Philips Electronics said on Monday it expects to double underlying earnings by 2010 by reorganising to cut costs and will keep returning billions of euros to shareholders, triggering a 4% rally in its shares.
The maker of products ranging from light bulbs to high-end medical imaging equipment said in a statement it expects to more than double 2007 earnings per share before interest, taxes and amortisation, after reorganising from four into three divisions.
Shares in Philips rose 4.41%, outperforming the Amsterdam blue chip index.
Philips, which said it was on track to reach its current EBITA margin target of more than 7.5% for 2007, said it planned to cut costs by 150 million euros ($205.3 million) to 200 million by restructuring into three units focusing on healthcare, lighting and consumer lifestyle.
The rejig from Philips' previous four divisions -- medical systems, lighting, domestic appliances and personal care -- would only affect "a handful of people" but would not result in any forced redundancies, Philips Chief Executive Gerard Kleiserlee told reporters.
"You have seen us transforming from a diversified and partly volatile company into an agile and integrated company."
Philips could return billions of euros in the next three years through dividends and share buybacks, depending on the amount of money spent on acquisitions, he said.

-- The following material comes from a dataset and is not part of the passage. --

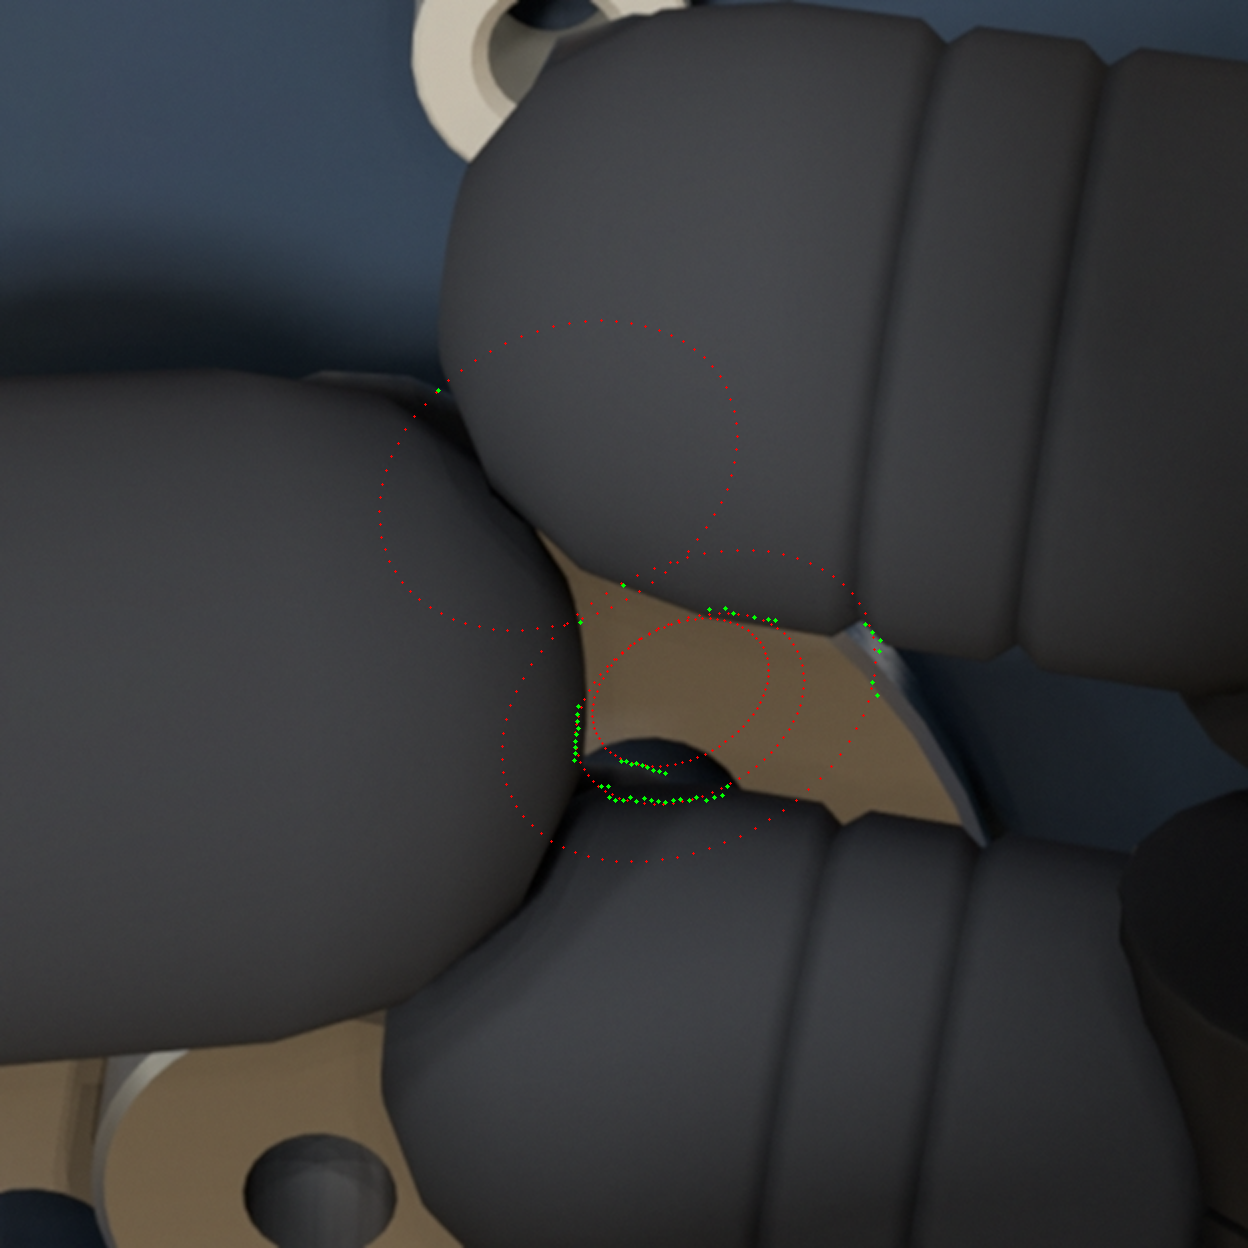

ING analyst Marcel Achterberg said: "I am positively surprised. All (analysts') estimates are lower than what Philips sets as a target, both for margins and growth, so this is very good news."
In 2007 Philips is expected to post earnings before amortisation and exceptionals of 1.68 euros per share, according to Reuters Estimates.
Philips has been shifting to more stable and higher-margin businesses with last year's sale of stakes in its semiconductor unit, now named NXP, LCD screen maker LG.Philips LCD and Taiwan's chip maker TSMC.
The reorganisation, acquisitions and improved margin would result in an EBITA margin of more than 10% by 2010, Philips said in a statement, aiming for a minimum of 6% comparable annual average sales growth for 2008 through 2010.
"The company intends to arrive at an efficient balance sheet by the end of 2009 through a combination of value-creating acquisitions as well as continued return of capital to shareholders," Philips said.
Philips would likely increase its pace of acquisitions compared to the 4.7 billion euros spent over the past two years, and was looking to buy operations for all three units, CEO Kleisterlee said, declining to indicate specific companies.
Philips could take on debt up to two times its EBITA level, Chief Financial Officer Pierre-Jean Sivignon told reporters and a net debt of 5 billion euros was possible in the future as part of an "efficient balance sheet," he said.
Analysts said Philips would have as much as 15 billion euros available to spend on acquisitions or return to investors, taking into account of Philips taking on extra debt. The company is currenly running a 1.6 billion-euro share buyback programme.